Die zweite Phase von 1968 bis 1972 ist von der Realisierung der ersten bemannten Mondmissionen gekennzeichnet. Neben den sechs erfolgreichen US-amerikanischen Mondlandungen fanden vor allem sowjetische, unbemannte Missionen zu Mond, Mars und Venus statt.

Die dritte Phase von 1973 bis 1983 ist zum einen von der intensiveren Erforschung der Nachbarplaneten Mars und Venus, zum anderen von der Erkundung des äußeren Planetensystems geprägt. Die für lange Zeit einzigen Vorbeiflüge an Merkur fanden mit Mariner 10 von 1973 bis 1975 statt.
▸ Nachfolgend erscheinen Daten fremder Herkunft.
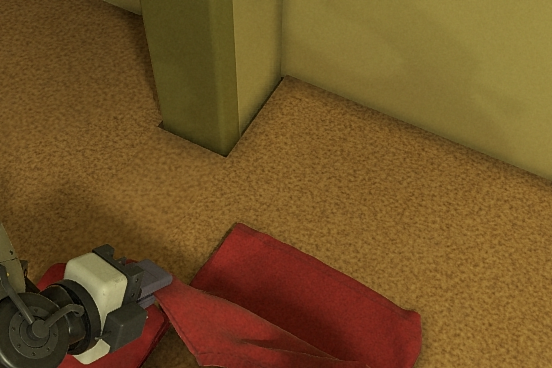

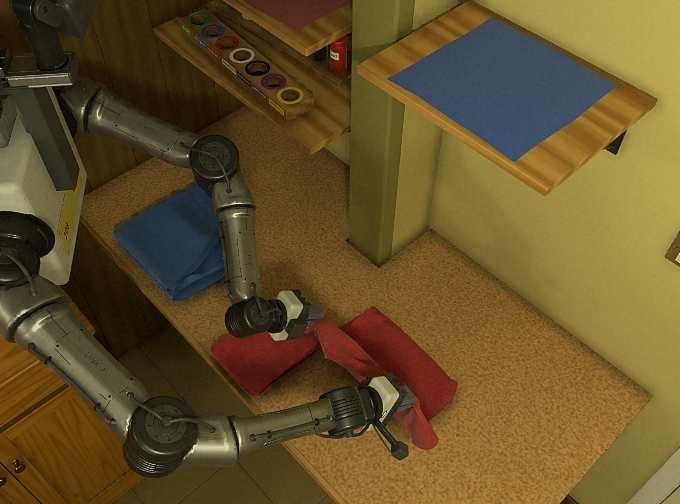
Daneben wurden weiteren Missionen zur Venus und zum Mars durch die UdSSR durchgeführt. Besondere Bedeutung erlangten in diesen Jahren zwei Programme: Viking und Voyager.

Die vierte Phase beginnt 1989 und hat zwei Schwerpunkte: einerseits Start und Betrieb großer Raumsonden wie Magellan, Galileo oder Cassini/Huygens, andererseits die Durchführung kleiner, hochspezialisierter Missionen. Dabei bezieht sich die Größeneinschätzung sowohl auf die Masse der Raumfahrzeuge als auch auf Kosten, Entwicklungs- und Betriebszeiten der Mission.